Alex nodded and leaned against the building.

Trent walked around his aircraft and performed his visual inspection of the chopper before climbing inside. He signaled air traffic and awaited their approval before taking to the air.

A sputtering of rain graced his short ride and heated the air. This, exactly this, might not be quite what it was he imagined when he decided to live on the island. But life wasn’t always what he thought it should be.

Hell, his own parents had expected so much more and yet their lives had been cut short… so painfully short.

Trent’s jaw ached and he forcefully managed to stop grinding his teeth. Temporary lights blinked where his intended target lay. He flipped the chopper into the onshore wind and set the skids on the ground. Unlike any time in the past, there wasn’t an extra hand standing by when he powered down the chopper and exited his aircraft.

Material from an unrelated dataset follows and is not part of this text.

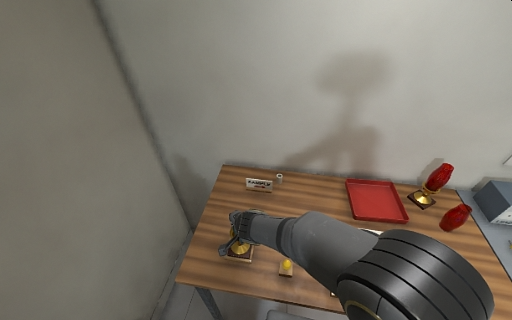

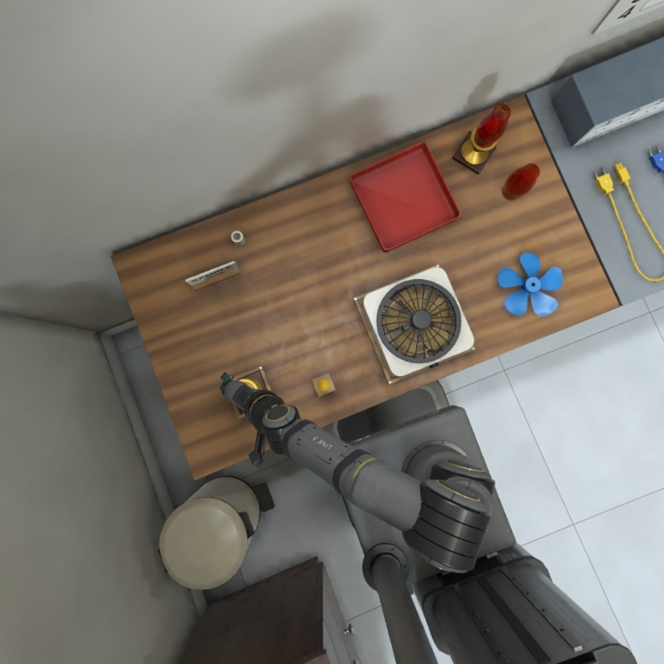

People lined the outside walls of the hospital, some waiting on loved ones… others simply waiting. Trent kept his sunglasses in place… and his mask. The air smelled of humidity, death, and despair. Such a far cry from the happy-go-lucky tourist and sightseer that had been in his life only a few short days earlier.

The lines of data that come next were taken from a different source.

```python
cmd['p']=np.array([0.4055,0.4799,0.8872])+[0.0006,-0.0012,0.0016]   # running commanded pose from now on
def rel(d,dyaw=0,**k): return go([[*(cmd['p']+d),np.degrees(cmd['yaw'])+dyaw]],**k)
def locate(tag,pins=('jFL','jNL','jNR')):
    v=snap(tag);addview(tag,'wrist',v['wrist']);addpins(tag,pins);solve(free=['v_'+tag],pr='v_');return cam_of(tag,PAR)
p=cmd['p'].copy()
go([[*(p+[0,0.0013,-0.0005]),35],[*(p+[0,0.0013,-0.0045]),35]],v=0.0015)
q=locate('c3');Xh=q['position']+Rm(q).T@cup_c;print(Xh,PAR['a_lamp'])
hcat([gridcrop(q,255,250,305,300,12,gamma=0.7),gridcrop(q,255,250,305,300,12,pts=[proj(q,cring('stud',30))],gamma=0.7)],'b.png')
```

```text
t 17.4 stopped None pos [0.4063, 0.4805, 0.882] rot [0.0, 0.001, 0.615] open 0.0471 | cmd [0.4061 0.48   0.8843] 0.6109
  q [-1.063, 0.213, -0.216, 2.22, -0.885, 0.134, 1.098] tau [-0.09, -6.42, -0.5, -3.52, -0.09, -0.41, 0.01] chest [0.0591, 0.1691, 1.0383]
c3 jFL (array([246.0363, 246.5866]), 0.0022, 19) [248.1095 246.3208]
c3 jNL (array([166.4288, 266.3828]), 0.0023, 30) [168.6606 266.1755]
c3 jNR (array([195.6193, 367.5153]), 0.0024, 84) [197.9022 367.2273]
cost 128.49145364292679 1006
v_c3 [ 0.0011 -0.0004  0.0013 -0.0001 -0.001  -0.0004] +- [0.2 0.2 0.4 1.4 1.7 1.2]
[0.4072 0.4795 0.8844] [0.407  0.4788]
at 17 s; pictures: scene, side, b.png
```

Even though the island had experienced nothing short of an apocalypse, the world still slept during these early hours. The stairwell was filled with people. Some slumped in sleep beside the walls, others were awake beside them. Trent moved past them in search of the director.

Past the room where he’d witnessed Monica help fix the boy’s fracture the day before, he moved into the next room. There lay two dozen patients. Some with IV bags of fluid hanging over them giving some semblance of normalcy of a hospital. Trent knew better. There was nothing normal about people stacked this high or thick in what used to be a waiting room.

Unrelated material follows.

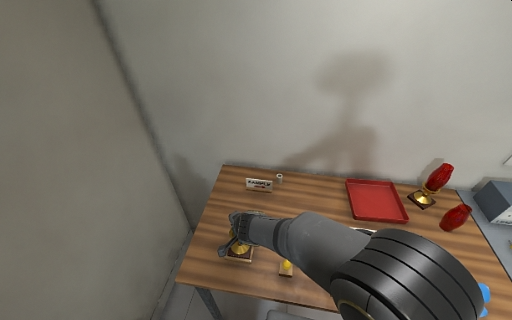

He glanced around and found a nurse he recognized from the flight over slumped against the wall. She’d fallen asleep. He considered waking her, but realized that no one in the room was screaming for assistance, so he moved on. Up the stairs he found a smaller room with an attendant… or maybe it was a nurse… with a half dozen patients.

Trent swallowed. The patients rested on gurneys in a line. Used to seeing the dark umber skin tone of the residents, it shocked him to see so many gray faces.

Pushing past his unease, Trent stepped up next to the attendant. “Excuse me. I’m looking for the American, Dr. Klein?”

The woman behind the workstation nodded toward the closed door beyond the patients. “He’s in surgery.”

Trent ran a hand over his neck and glanced around the room. “I’m supposed to be escorting a nurse to Port Lucia.”

The woman shrugged and returned to the work.

Disturbing the doctor didn’t seem wise so Trent twisted around and moved back through the hospital. He found the sleeping nurse and stood over her.

As he debated waking the woman, someone behind him beat him to it.

Hearing a patient’s groan, the nurse shot to attention, her gaze disconnected from the world. Her eyes moved around the room, panic clouded her face before she realized he stood over her.

“Oh, God… I fell asleep.”

He couldn’t imagine the exhaustion she must be experiencing. “It was quiet when I walked through a moment ago.”

She moved to her feet and the clipboard in her lap fell to the floor. Trent moved to pick it up for her. A coy smile passed her lips.

“Thanks.”

“S’OK. Listen. I’m supposed to pick up a nurse to take to Port Lucia. Do you know who she is?”

The brunette shook her head. “Not me. Monica ducked out a few hours ago. Said she was being moved somewhere east.”

Trent felt his lips pulling into a smile. “Where will I find her?”

The nurse pointed in the opposite direction. “They set up a small room for us to rest. Go through four sets of doors, up a stairway one flight, and take a left. There’s a doctors’ lounge. Girls on the right, boys on the left.”

“Thanks,” Trent uttered as he turned and walked away.

Four sets of doors opened to rooms filled with misery. He kept his sunglasses on, though the sun wasn’t out and it certainly didn’t filter into the rooms. If he could block out all the images around him he would.

The stairway up to the lounge was quiet and void of anyone. He stood outside the door and wondered if he should knock. If there were nurses sleeping, he might wake all of them instead of the only one. He took a gamble, inched the door open, and peeked inside.